Sydney Charles, left, and Celeste M. Cooper in “Duchess! Duchess! Duchess!” The production is a part of the Steppenwolf Now virtual stage. Lowell Thomas/Steppenwolf Theatre

Images of two duchesses linger in playwright Vivian J.O. Barnes’s mind: Meghan, Duchess of Sussex, standing at a lectern, with a portrait of Queen Elizabeth II looming behind her. Catherine, Duchess of Cambridge, looking glamorous soon after giving birth. The appearances by Meghan Markle and Kate Middleton – as the titled women are better known – intrigued Barnes all the more because, at least in memory, they were voiceless.
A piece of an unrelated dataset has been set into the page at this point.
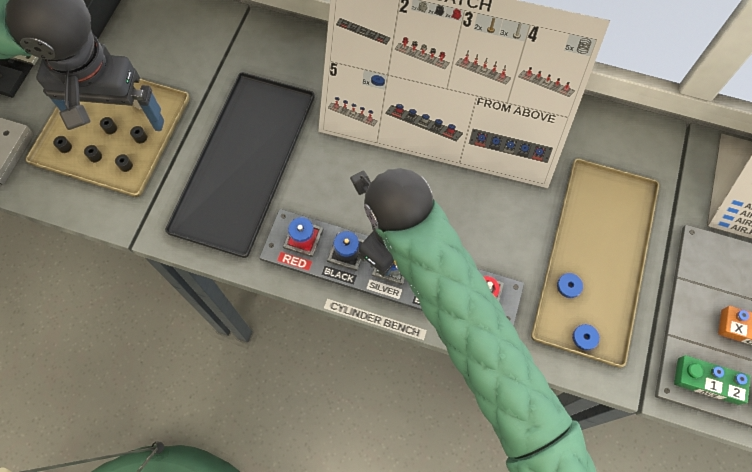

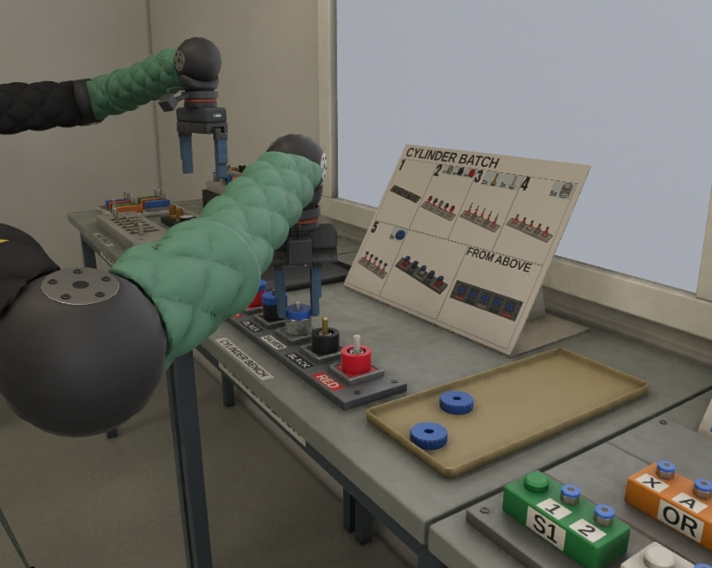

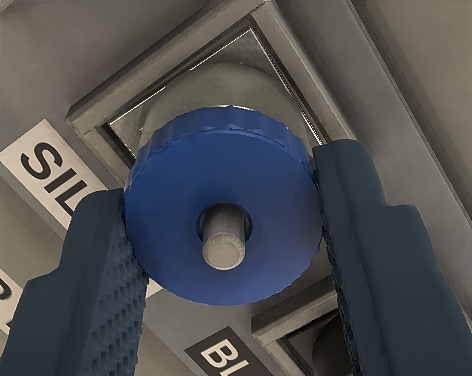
“I can remember how they looked, but I can never remember anything I’ve heard them say,” she says.

Reflecting on those missing words – and on Meghan’s experience as a biracial woman joining a hidebound, traditionally white institution – Barnes wrote “Duchess! Duchess! Duchess!,” a short play that imagines a private conversation between a Black royal and a Black royal-to-be. The play, which was filmed in a no-contact shoot by Chicago’s renowned Steppenwolf Theatre Company, began streaming Wednesday at steppenwolf.org/now, the Steppenwolf Now virtual stage.
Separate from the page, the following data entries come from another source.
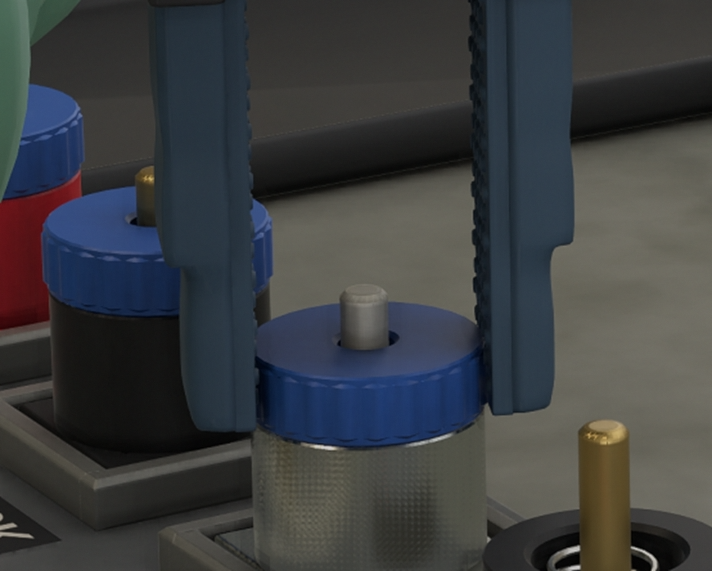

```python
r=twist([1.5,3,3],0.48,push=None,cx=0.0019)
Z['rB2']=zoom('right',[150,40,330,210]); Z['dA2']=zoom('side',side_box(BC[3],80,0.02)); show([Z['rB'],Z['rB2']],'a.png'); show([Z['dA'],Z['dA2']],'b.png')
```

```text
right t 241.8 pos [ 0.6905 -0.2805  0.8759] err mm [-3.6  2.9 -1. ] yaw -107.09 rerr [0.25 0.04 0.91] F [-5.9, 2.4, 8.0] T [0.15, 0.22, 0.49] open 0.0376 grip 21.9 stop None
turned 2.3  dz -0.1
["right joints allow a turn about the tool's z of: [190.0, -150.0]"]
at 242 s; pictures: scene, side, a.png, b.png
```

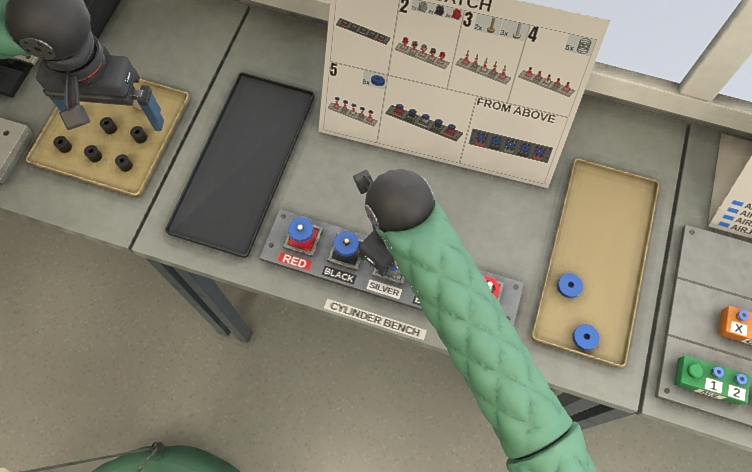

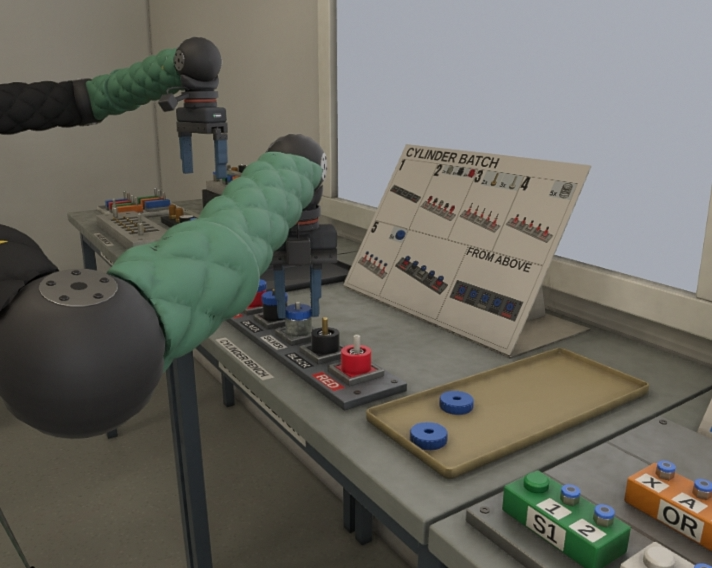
Its paparazzi-lens inspirations notwithstanding, “Duchess! Duchess! Duchess!” is no piece of gossipy fluff. For one thing, the characters are not Kate and Meghan, but fictional figures. For another, the play speaks to deep issues around inclusion, equity and society’s resistance to change.

“It’s a relatable investigation into how many women feel high up in institutions, specifically if you are in a historically white institution as a Black woman,” says Weyni Mengesha, the show’s director and artistic director of Toronto’s Soulpepper Theatre Company.

Awareness of Meghan’s significance for the British monarchy infused the play, Barnes says. “To see this person – who looks like no one else who’s been in that institution so far – enter it, that to me is a fascinating story and entry point,” the playwright says.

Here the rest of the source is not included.